Analog to digital converters| RedEngine

Analog to digital conversion is the process of transforming the signal from the analog domain to the digital domain. This process could take place at baseband, as is the case of the direct conversion receivers, or at an intermediate frequency (IF) or low IF depending on the requirements and consequently on the receiver architecture pursued by the designers.

Why do we need analog to digital data conversion?

All the real-world signals are analog signals. And our computers work with digital data. Therefore, the processing of analog data using a microcontroller or microprocessor needed to be converted to digital form.

Some more advantages of data in digital form are

  • Digital data has a great advantage when storage is necessary. For example, music when converted to digital form can be stored more compactly and reproduced with greater accuracy and clarity than is possible when it is in analog form.
  • Noise (unwanted voltage fluctuations) does not affect digital data nearly as much as it does analog signals.
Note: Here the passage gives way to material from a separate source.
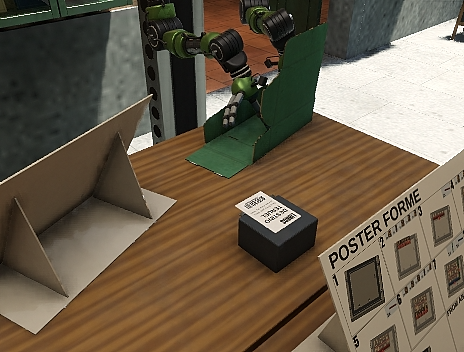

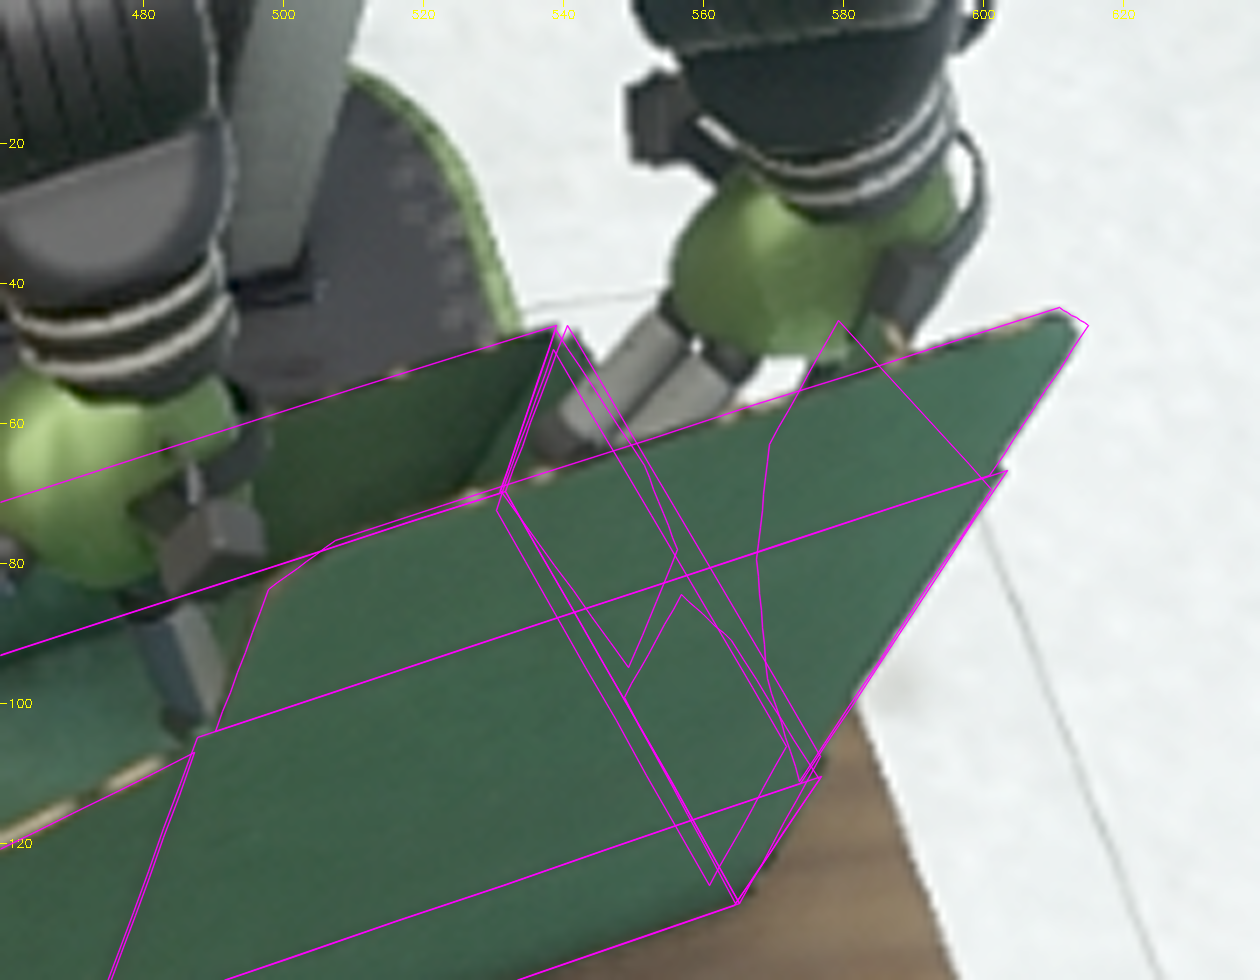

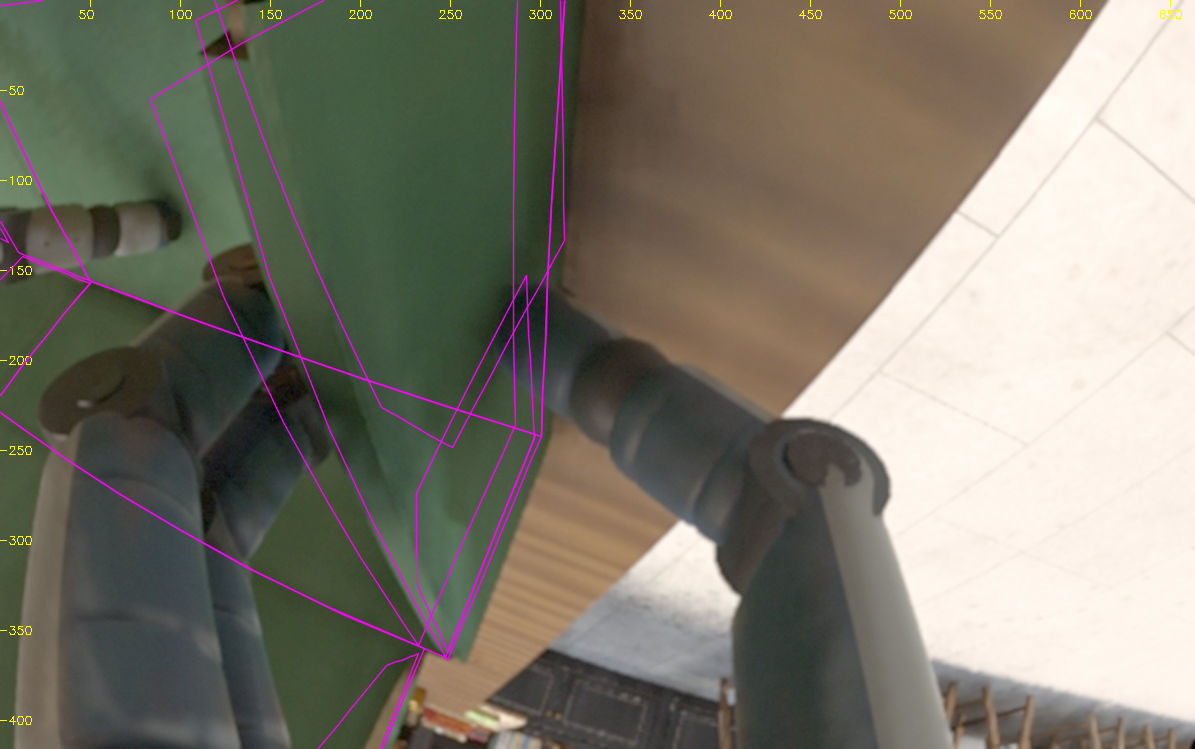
Different types of analog-to-digital converters

1. Dual Slope ADC

  • A dual-slope ADC(DS-ADC) integrates an unknown input voltage(Vin) for a fixed amount of time (Tint), then de-integrates(Tdeint) using a known reference voltage (Vref) for a variable amount of time.
  • The advantage of this architecture over the single-slope is that the final conversion result is insensitive to errors in the component values. That is, any error introduced by a component value during the integrated cycle will be canceled out during the de-integrate phase.

2. Flash ADC

  • An N-bit flash ADC consists of 2exponent N -1 parallel comparators that are all clocked simultaneously.

All the comparators simultaneously compare the input with their corresponding reference voltages. If the input voltage is larger than a reference voltage, then the corresponding comparator generates a logic output of 1(high); otherwise, the logic output is 0(low).

The outputs of the comparators connected between the low and high reference voltages give rise to a series of 1s transitioning to a series of 0s. This pattern is called a thermometer code. The thermometer-to-binary encoder generates the final binary output.

  • All comparators operate at one clock cycle making it ideal for high-speed application.
  • But as the number of bits increases, the number of comparators increases exponentially making area and power inefficient.

3. Subranging  and Two-step ADCs

  • Subranging and Two-step architecture was introduced as a solution to the problem of flash architecture.

In subranging or two-step ADC, a high-resolution conversion task is divided between two ADCs with lower resolution that operate sequentially.

The coarse ADC operates with a full-scale range and resolves the MSBs from the sampled input voltage. The DAC generates a quantized reference level according to the MSBs. Next, the DAC output is subtracted from the sampled input voltage, generating a residue voltage. Finally, the fine ADC in the second stage, operating with a subrange of the full-scale range, resolves the LSBs from the residue voltage.

  • Using this architecture reduces the number of comparators to large extent.
  • But it also has some drawbacks such as the second stage must wait for the first stage conversion and the residue generation, therefore there is inevitable latency in the final digital output.

Non-ideality of DAC can introduce errors in LSBs.

4. Successive Approximation Register ADCs

  1. Full analog-to-digital conversion in a SAR ADC is performed over multiple clock cycles. The reference voltage of the comparator is generated by a DAC that has a resolution equal to the SAR ADC resolution, and that is controlled by the digital SAR logic. The first clock cycle is generally dedicated to sampling the input. In the first cycle after the sampling, the DAC output is set to VFS/2, such that the comparator compares the sampled voltage with the middle reference level, resolving the first MSB. Depending on the comparator’s output after each comparison, the SAR logic sets the DAC input bits to generate the appropriate reference voltage for the next comparison. The process continues until the last bit is resolved.
  2. SAR ADCs are power efficient because they do not use large power-consuming components such as opamp.
  3. But, their conversion speed is limited due to the large number of conversion cycles required for a full analog-to-digital conversion.

5. Pipelined ADCs

  • Pipelined ADC architectures combine the concept of two-step analog-to-digital conversion with a pipelining technique to extend high-resolution operation to higher conversion rates. After sampling, the first stage starts to generate its corresponding output bits. It also generates the residue voltage and amplifies it to full-scale to be delivered to the next stage. This operation continuously occurs in all of the subsequent stages. While the current stage is converting a sample, the preceding stage is processing the next sample. The last few LSBs in the final stage of a pipelined ADC are generally resolved by a low-resolution flash ADC.
  • Its advantage is that the final digital output code is generated at the same conversion as that of one pipelined stage.